Not everyone approved, however. Many women and men believed the style was unbecoming, inappropriate, and laughable. Women's rights activists, including Elizabeth Cady Stanton, Susan B. Anthony, and Lucy Stone, came to believe that the style had become such a focus of ridicule that wearing it prevented women's concerns from being taken seriously, and they abandoned wearing bloomers by late 1853. Bloomer, however, continued to wear the outfit in daily life and on speaking tours until after her move to Iowa in 1855, behavior that exacerbated the friction between her and other women's rights leaders.
By the early 1850s, it was clear that Dexter Bloomer wanted to explore opportunities in the West. In 1853 he and Amelia traveled through Ohio, Michigan, Indiana, and Wisconsin, where she gave lectures about the social evils of alcohol. Amelia continued to publish the Lily after the couple moved to Mount Vernon, Ohio, but leaving the New York birthplace of women's rights, combined with the increasing philosophical differences between Bloomer and her activist peers, made publishing the Lily more of a challenge, and Bloomer sold the paper in 1854.
In April 1855 the couple moved again–this time to the frontier boomtown of Council Bluffs, Iowa. Bloomer advertised herself in the Lily as a land agent and encouraged women to invest in Iowa, a state that allowed women to own and manage their own property. She also returned to the lecture circuit, still focusing on temperance issues, and wrote many letters published by Iowa newspapers. One missive written in October 1855 encouraged Iowans to send their daughters to the new university in Iowa City, which was inexpensive and welcomed women.
As a couple, the Bloomers enjoyed a long and mutually supportive marriage, sharing not only political viewpoints and professional goals but also parenting decisions about their two children, who had been adopted from a Mormon family. Unfortunately, by the time the children reached adulthood, relations between the parents and the children had become strained beyond repair.

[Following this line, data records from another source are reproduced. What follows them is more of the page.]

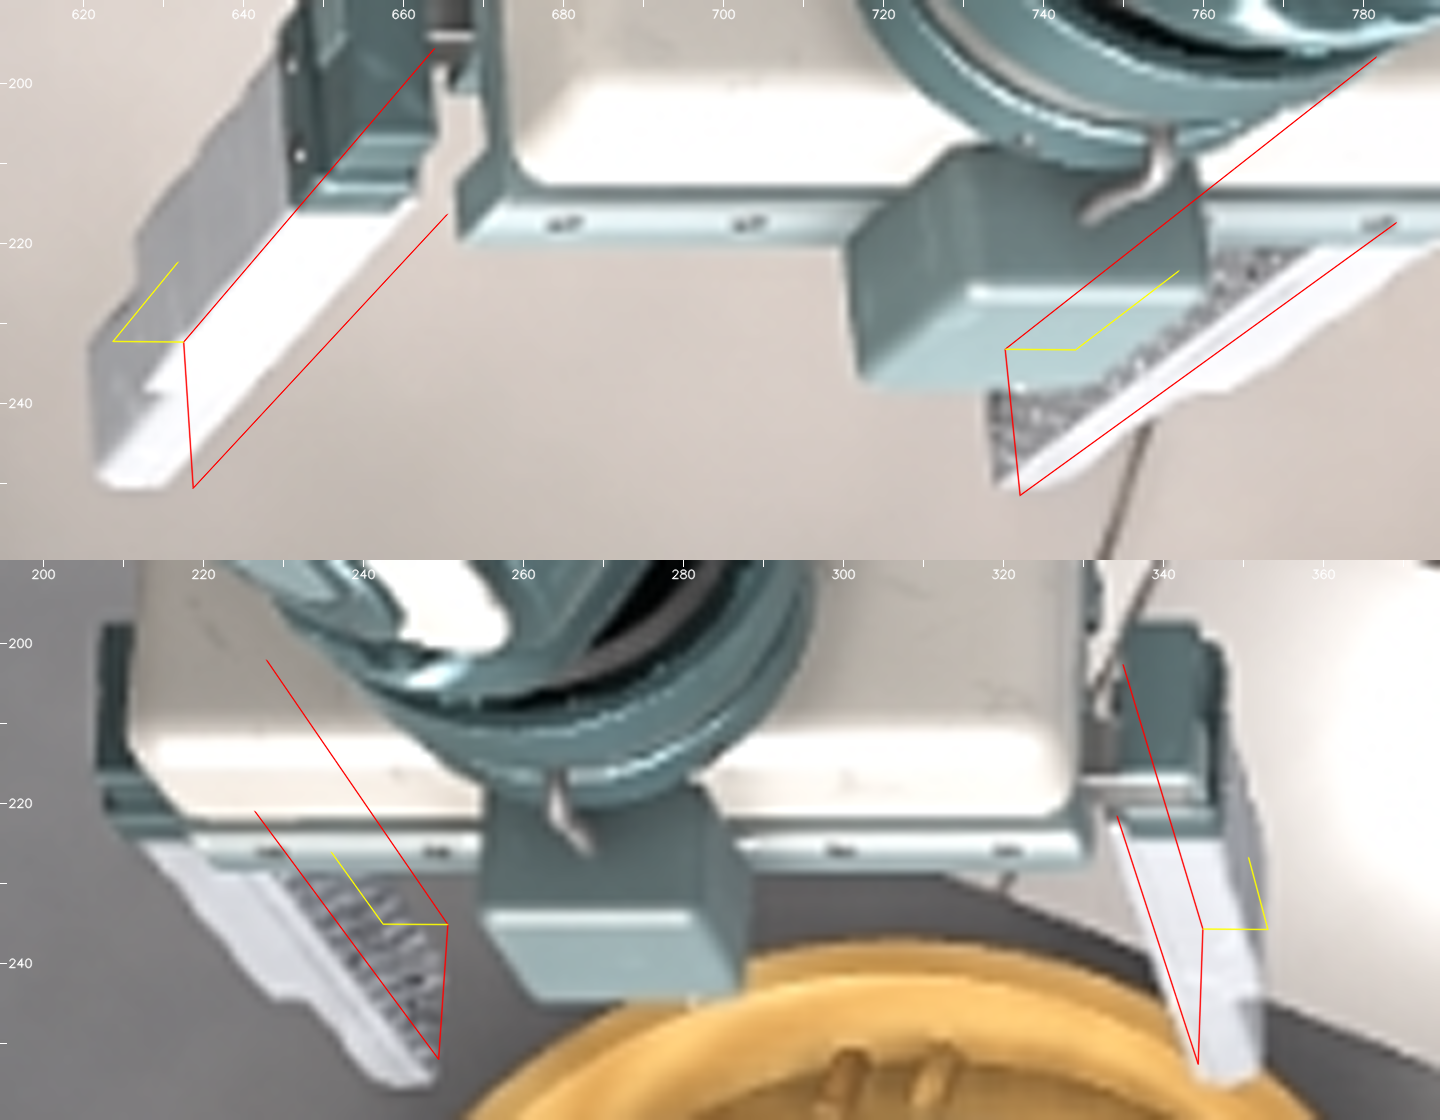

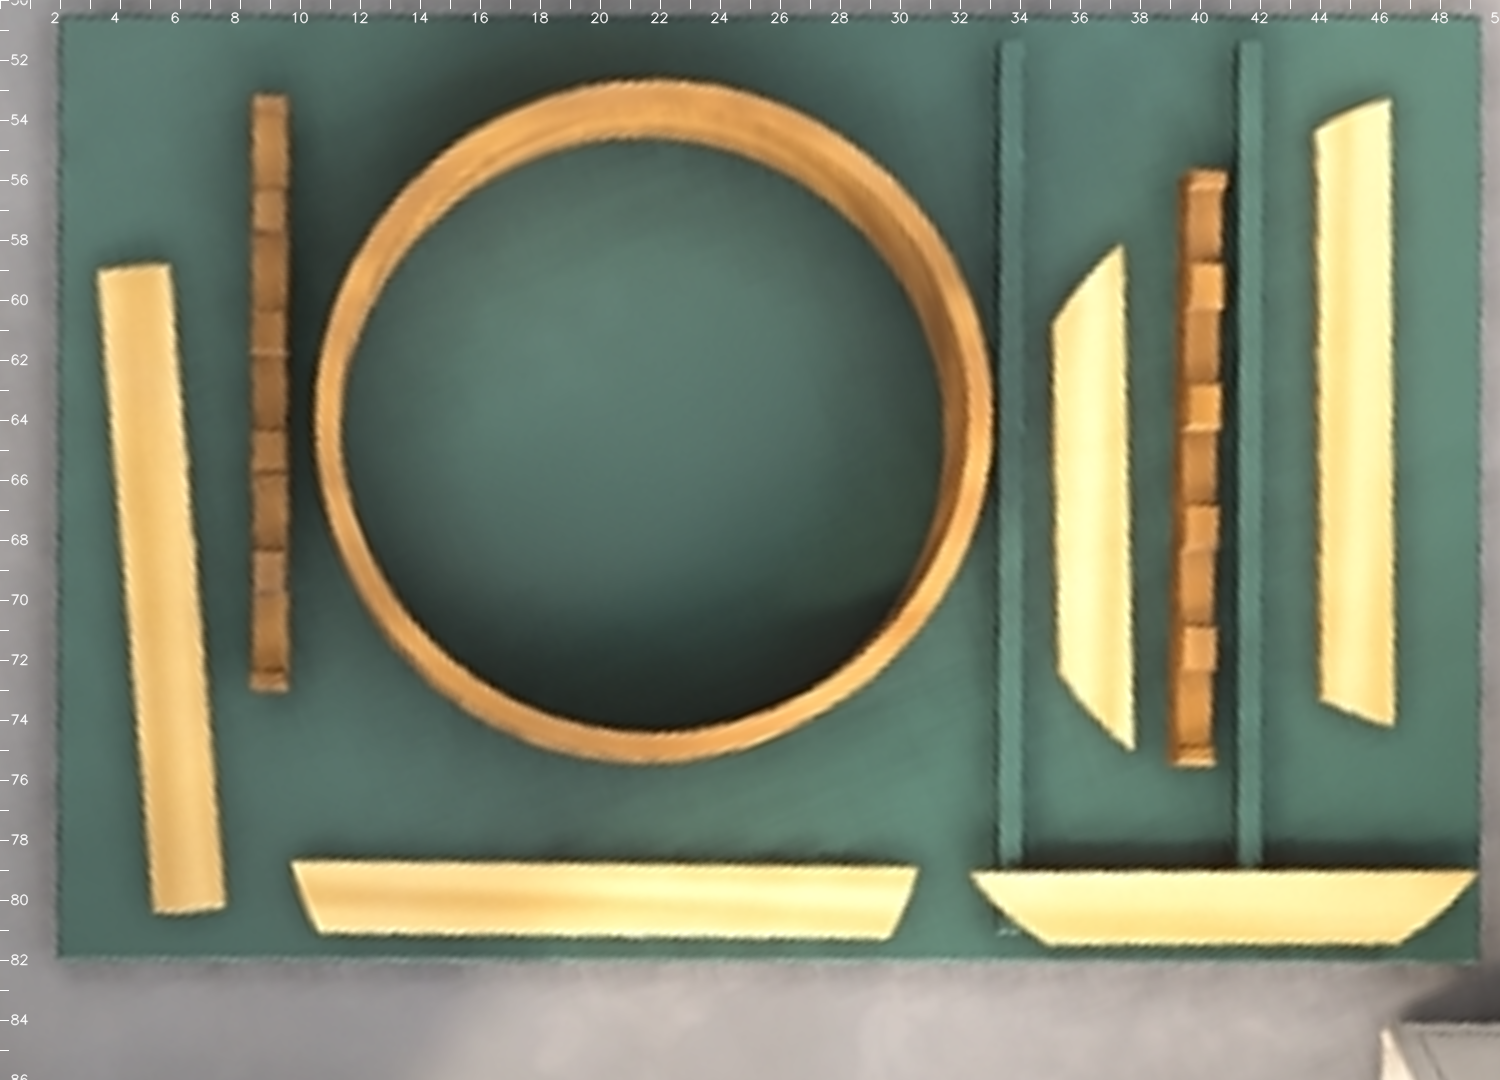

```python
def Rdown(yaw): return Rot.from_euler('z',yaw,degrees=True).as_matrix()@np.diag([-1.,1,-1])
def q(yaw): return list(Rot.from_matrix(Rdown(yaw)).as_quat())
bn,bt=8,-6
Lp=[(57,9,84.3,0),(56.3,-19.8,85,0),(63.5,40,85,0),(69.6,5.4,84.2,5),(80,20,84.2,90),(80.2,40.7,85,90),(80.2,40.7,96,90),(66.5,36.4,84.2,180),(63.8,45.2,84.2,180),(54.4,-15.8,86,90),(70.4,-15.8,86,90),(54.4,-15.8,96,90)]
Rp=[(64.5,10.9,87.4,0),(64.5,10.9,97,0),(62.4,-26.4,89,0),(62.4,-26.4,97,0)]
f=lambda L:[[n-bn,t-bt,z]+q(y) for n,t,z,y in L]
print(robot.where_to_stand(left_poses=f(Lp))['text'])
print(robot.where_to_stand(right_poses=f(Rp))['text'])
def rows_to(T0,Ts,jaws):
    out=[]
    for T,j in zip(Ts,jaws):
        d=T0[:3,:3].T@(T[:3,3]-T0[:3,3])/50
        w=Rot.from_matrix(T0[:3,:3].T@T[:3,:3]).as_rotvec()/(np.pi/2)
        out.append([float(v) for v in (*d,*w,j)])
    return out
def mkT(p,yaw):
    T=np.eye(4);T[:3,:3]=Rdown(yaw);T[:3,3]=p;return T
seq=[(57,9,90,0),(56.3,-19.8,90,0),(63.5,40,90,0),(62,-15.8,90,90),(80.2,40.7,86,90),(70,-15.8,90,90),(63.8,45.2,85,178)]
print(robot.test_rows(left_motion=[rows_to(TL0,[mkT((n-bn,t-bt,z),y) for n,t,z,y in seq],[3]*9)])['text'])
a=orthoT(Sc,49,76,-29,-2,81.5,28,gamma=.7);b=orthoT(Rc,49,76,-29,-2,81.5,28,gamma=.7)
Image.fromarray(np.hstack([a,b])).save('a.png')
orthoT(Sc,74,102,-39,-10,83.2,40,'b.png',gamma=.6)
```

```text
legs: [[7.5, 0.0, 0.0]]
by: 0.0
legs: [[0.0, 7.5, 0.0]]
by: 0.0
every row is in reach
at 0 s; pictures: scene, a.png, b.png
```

Amelia's relationship with more radical women's rights activists also continued to be problematic. While Stanton and others fought for an array of women's rights and abolition of slavery, Bloomer continued to focus on temperance and was unwilling to speak out forcefully against the Fugitive Slave Law. The advent of the Civil War diverted public attention from women's issues, and by the end of the war Bloomer's own efforts had shifted to more general volunteer work. Although Stanton and Anthony spoke in Iowa in the late 1860s and Bloomer became friends with renowned Iowa women's rights advocate Annie Savery –and a member and officer in the Iowa Woman Suffrage Association–the founder of the Lily never again experienced the level of involvement and influence she had once enjoyed.

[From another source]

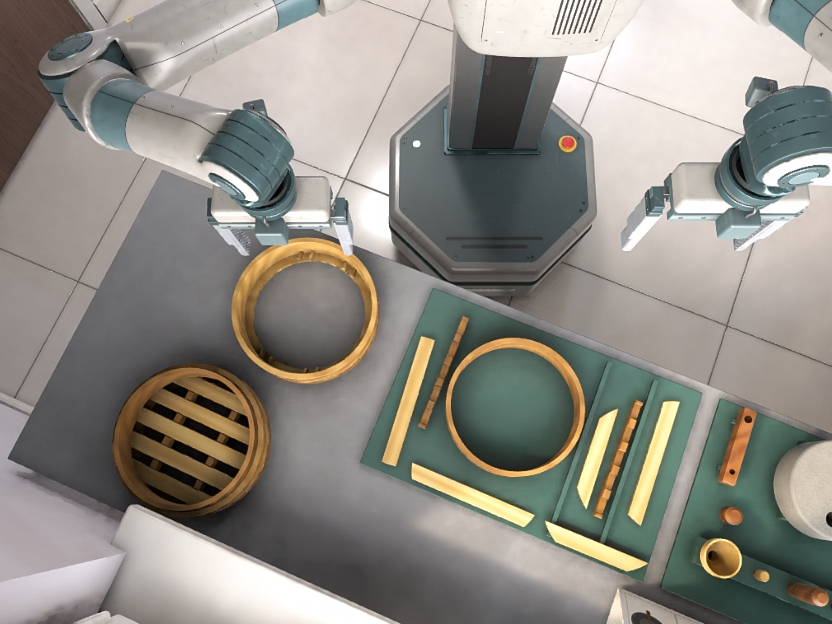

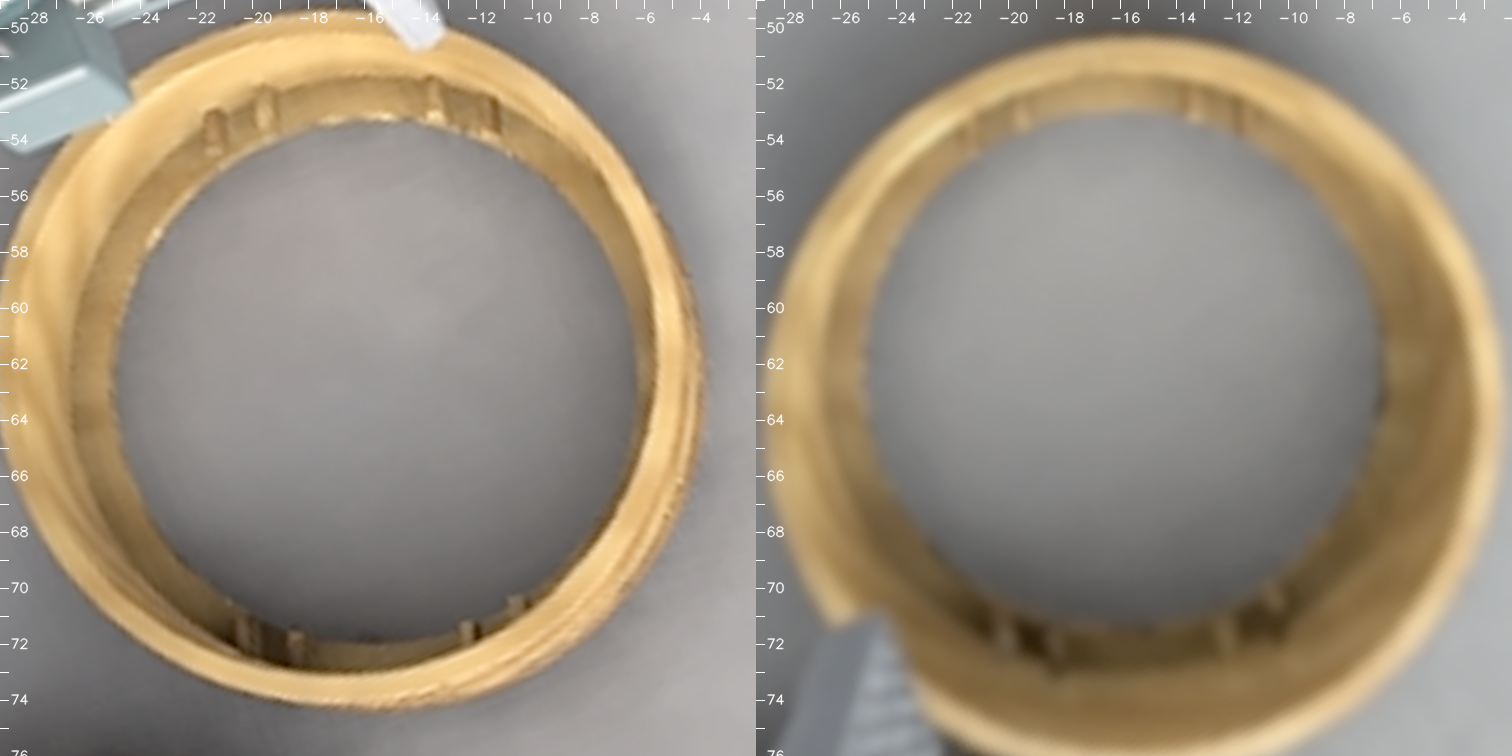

Women did not win the right to vote until 1920–26 years after Amelia Bloomer's death. Nevertheless, she lived long enough to see the enfranchisement of Colorado women a few weeks before she died at the age of 76.

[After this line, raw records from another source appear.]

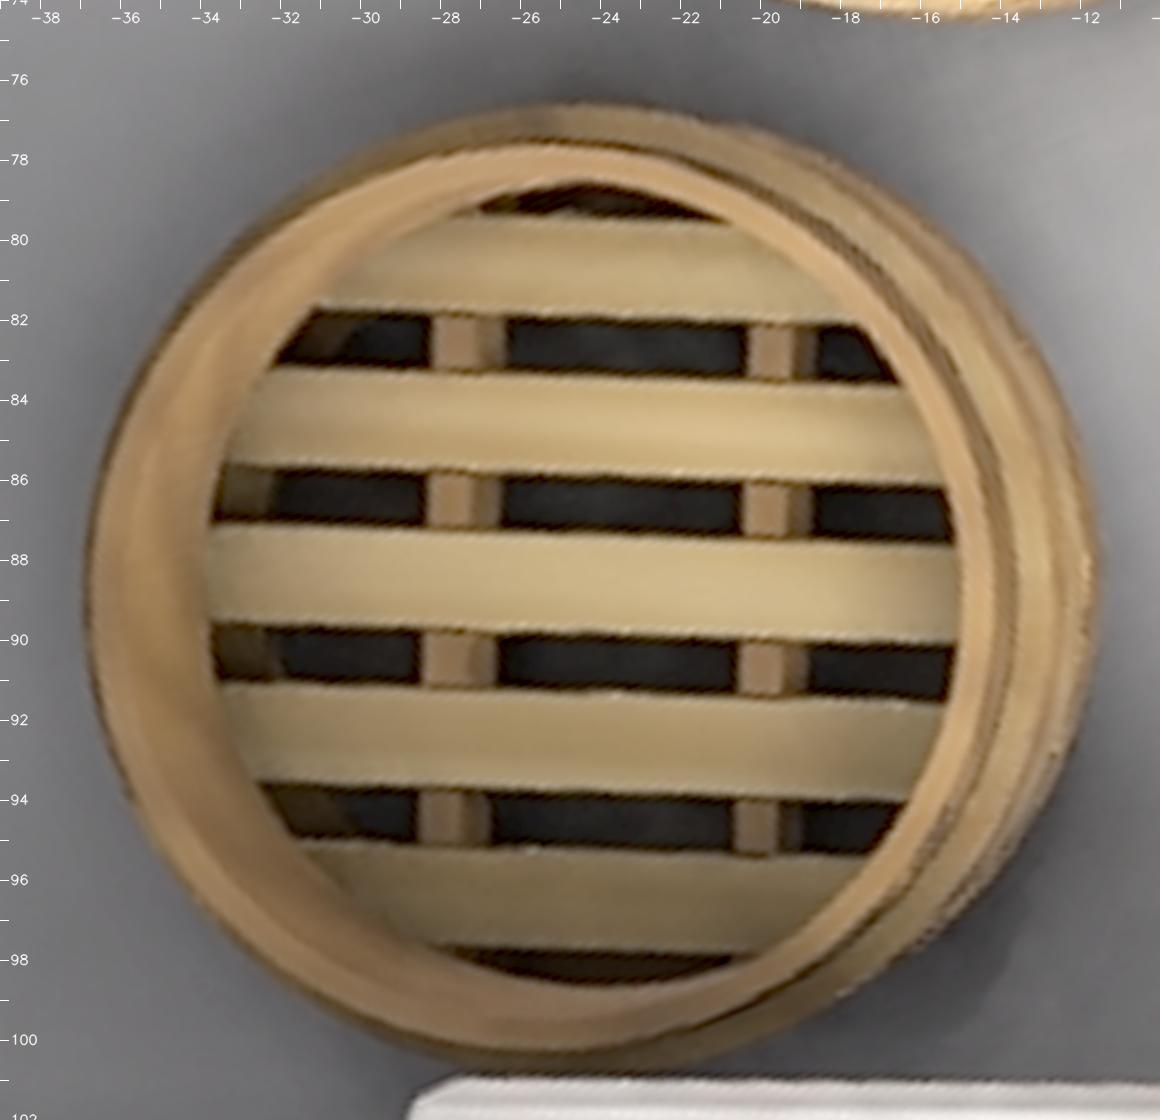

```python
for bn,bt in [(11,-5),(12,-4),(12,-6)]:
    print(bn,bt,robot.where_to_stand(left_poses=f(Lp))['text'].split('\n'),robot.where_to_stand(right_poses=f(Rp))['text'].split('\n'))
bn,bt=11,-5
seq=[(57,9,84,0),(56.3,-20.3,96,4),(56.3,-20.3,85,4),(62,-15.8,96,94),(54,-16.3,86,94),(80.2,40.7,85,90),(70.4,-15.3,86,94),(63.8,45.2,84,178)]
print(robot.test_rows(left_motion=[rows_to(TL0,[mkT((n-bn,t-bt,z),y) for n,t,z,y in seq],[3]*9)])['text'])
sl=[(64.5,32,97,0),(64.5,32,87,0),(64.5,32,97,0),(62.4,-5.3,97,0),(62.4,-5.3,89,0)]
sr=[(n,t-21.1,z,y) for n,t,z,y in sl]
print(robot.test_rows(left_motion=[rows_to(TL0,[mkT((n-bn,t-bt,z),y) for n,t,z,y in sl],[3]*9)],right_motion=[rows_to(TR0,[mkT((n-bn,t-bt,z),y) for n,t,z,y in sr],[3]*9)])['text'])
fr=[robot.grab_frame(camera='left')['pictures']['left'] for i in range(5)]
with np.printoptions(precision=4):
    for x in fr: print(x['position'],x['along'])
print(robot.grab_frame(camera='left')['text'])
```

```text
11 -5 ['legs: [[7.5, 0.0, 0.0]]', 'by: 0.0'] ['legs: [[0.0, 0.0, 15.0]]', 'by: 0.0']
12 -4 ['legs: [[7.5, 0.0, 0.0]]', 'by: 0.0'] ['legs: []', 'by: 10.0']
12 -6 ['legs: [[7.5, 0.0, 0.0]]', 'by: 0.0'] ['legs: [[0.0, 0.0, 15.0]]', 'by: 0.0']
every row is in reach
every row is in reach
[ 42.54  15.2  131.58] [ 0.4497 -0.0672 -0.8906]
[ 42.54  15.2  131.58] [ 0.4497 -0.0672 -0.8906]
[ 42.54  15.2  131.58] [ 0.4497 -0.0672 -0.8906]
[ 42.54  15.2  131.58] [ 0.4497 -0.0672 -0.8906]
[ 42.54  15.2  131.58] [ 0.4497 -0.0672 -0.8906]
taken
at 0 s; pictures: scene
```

Sources The most extensive collection of Bloomer's papers is at the Seneca Falls Historical Society. Other collections are held by the Council Bluffs Public Library and the State Historical Society of Iowa, Des Moines. See "Manuscript Collections: The Papers of Amelia Jenks Bloomer and Dexter Bloomer," Annals of Iowa 45 (1979), 135–46, which includes an extensive bibliography of secondary sources. Microfilm copies of the Lily are available at the University of Iowa Libraries, Iowa City, and elsewhere. Among the most useful secondary sources are Anne C. Coon, ed., Hear Me Patiently: The Reform Speeches of Amelia Jenks Bloomer (1994); Dexter C. Bloomer, Life and Writings of Amelia Bloomer (1975); and Louise Noun, "Amelia Bloomer: A Biography," Annals of Iowa 47, no. 7 (1985), 575–617, and no. 8 (1985), 575–621.